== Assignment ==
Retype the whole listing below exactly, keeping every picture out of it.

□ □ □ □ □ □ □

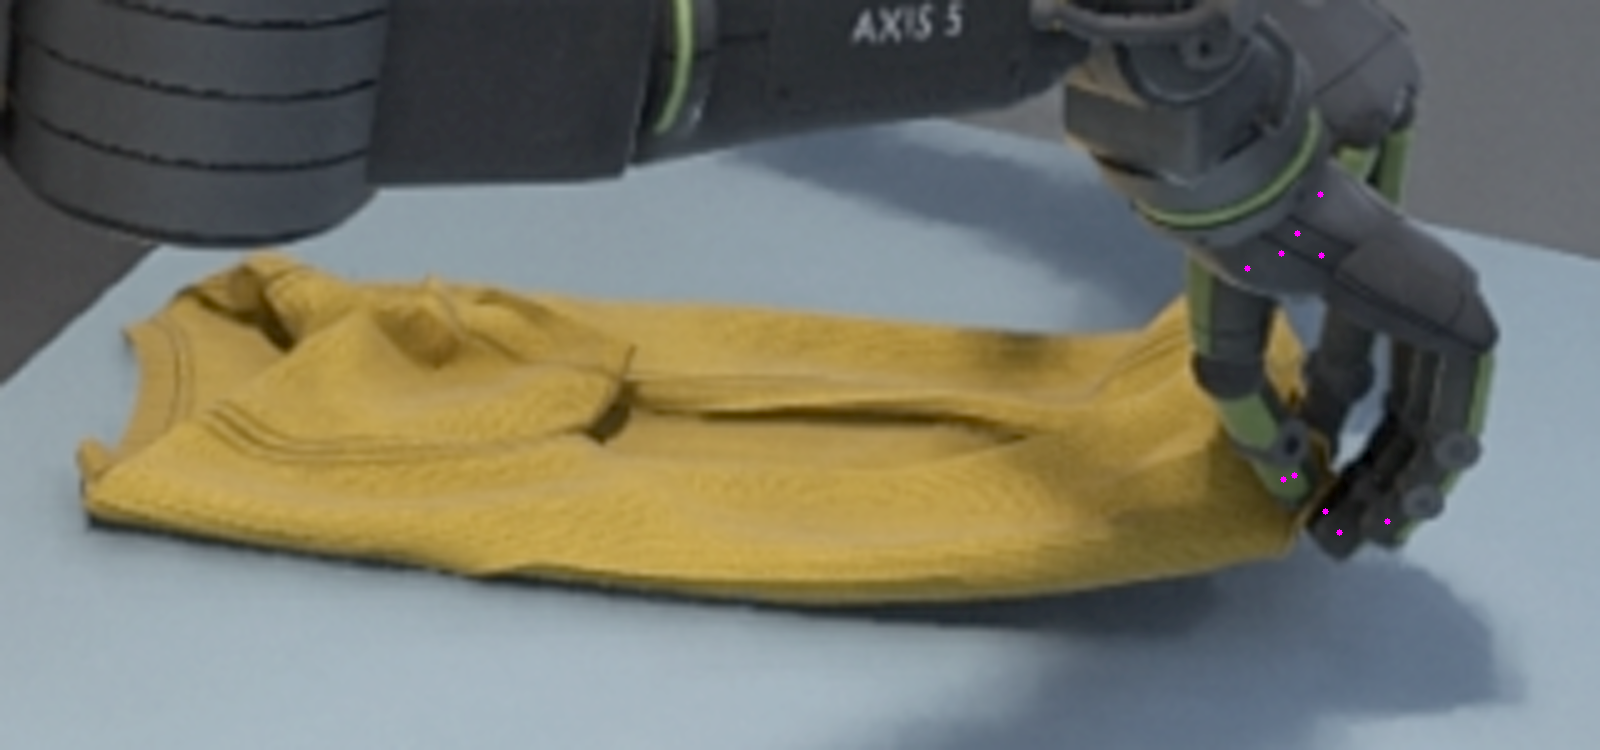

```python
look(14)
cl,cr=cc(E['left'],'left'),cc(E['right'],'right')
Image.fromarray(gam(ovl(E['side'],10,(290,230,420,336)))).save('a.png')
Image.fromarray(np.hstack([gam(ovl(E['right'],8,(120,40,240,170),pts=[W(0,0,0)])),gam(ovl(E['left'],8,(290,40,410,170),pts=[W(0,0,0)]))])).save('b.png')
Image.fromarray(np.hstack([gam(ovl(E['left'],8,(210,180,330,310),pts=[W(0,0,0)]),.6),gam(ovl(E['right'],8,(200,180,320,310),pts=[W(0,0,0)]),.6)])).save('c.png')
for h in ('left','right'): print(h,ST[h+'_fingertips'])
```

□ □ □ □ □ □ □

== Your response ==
```python
look(14)
cl,cr=cc(E['left'],'left'),cc(E['right'],'right')
Image.fromarray(gam(ovl(E['side'],10,(290,230,420,336)))).save('a.png')
Image.fromarray(np.hstack([gam(ovl(E['right'],8,(120,40,240,170),pts=[W(0,0,0)])),gam(ovl(E['left'],8,(290,40,410,170),pts=[W(0,0,0)]))])).save('b.png')
Image.fromarray(np.hstack([gam(ovl(E['left'],8,(210,180,330,310),pts=[W(0,0,0)]),.6),gam(ovl(E['right'],8,(200,180,320,310),pts=[W(0,0,0)]),.6)])).save('c.png')
for h in ('left','right'): print(h,ST[h+'_fingertips'])
```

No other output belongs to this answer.